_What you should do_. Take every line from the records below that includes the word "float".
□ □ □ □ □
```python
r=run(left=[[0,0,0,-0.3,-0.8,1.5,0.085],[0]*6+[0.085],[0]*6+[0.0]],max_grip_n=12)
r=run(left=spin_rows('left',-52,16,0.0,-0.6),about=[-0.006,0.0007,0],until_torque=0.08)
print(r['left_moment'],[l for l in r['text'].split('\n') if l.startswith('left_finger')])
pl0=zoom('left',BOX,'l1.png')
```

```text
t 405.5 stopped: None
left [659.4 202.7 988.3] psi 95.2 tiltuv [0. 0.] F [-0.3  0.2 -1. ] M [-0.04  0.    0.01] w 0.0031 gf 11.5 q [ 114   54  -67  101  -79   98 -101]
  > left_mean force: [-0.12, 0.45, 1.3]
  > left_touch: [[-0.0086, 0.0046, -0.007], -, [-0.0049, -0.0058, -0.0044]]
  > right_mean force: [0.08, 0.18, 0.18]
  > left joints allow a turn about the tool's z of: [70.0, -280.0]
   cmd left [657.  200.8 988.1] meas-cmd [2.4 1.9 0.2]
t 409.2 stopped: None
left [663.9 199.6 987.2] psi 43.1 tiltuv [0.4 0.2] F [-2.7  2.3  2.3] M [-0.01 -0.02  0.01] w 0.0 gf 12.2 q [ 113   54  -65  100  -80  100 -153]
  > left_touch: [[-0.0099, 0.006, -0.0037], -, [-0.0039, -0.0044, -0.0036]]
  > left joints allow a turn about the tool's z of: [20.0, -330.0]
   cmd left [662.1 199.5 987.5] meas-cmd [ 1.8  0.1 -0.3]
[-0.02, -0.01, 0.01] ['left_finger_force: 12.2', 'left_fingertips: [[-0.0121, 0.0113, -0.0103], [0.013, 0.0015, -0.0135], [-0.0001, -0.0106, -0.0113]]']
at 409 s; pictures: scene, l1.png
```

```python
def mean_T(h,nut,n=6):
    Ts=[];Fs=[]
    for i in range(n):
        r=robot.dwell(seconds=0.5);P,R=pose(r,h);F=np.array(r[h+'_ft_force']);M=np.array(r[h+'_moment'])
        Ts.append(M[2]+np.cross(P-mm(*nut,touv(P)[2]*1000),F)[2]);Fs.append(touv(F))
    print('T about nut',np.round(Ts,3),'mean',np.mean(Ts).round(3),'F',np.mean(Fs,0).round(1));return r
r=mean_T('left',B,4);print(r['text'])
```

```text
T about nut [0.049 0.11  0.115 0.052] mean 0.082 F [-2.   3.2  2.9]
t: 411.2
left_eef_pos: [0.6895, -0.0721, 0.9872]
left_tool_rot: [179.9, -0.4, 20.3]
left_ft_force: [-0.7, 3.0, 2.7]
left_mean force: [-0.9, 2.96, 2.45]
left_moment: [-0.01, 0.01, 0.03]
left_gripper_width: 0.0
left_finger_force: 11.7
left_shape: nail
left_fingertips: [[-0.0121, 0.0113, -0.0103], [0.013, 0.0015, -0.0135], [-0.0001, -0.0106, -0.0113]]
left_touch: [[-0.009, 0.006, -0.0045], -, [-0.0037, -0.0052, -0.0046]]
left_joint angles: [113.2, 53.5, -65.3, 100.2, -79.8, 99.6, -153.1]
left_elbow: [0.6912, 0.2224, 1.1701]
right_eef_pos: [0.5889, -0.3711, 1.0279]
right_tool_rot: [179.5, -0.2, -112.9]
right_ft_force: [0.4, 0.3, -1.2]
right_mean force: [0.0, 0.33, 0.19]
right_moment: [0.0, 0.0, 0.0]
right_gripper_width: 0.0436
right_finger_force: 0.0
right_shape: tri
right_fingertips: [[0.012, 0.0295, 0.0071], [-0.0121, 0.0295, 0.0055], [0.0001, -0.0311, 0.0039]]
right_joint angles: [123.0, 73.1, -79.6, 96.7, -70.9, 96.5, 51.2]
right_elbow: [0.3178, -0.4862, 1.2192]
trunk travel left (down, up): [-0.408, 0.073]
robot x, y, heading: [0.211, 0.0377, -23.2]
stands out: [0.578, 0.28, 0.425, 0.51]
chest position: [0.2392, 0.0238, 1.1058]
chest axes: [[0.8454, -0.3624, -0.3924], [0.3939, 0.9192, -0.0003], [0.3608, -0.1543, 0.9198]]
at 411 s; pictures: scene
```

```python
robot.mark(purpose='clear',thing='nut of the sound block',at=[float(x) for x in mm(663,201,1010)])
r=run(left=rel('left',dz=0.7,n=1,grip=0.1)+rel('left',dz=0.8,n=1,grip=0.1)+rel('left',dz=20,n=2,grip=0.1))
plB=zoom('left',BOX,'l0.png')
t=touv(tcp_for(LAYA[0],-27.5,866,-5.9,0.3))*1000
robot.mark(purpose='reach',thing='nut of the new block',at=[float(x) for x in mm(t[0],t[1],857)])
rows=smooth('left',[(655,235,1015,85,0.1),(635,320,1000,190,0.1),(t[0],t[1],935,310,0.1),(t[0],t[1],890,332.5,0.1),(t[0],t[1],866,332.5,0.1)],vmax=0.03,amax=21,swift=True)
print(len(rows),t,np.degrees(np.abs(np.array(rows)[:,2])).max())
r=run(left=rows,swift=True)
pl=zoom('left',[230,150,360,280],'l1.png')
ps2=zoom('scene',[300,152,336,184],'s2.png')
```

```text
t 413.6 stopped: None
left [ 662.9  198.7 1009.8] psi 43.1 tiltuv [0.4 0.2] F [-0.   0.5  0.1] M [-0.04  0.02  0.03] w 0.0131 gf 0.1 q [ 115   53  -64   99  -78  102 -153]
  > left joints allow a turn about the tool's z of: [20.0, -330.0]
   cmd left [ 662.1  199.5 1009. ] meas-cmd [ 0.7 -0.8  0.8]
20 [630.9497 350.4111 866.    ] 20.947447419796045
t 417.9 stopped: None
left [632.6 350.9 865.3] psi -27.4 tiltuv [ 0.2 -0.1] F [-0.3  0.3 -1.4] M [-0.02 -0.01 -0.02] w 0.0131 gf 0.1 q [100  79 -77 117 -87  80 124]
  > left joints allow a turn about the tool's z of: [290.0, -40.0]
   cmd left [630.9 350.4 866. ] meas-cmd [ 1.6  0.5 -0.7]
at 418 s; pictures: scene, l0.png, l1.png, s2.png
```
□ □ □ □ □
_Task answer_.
robot.mark(purpose='clear',thing='nut of the sound block',at=[float(x) for x in mm(663,201,1010)])
robot.mark(purpose='reach',thing='nut of the new block',at=[float(x) for x in mm(t[0],t[1],857)])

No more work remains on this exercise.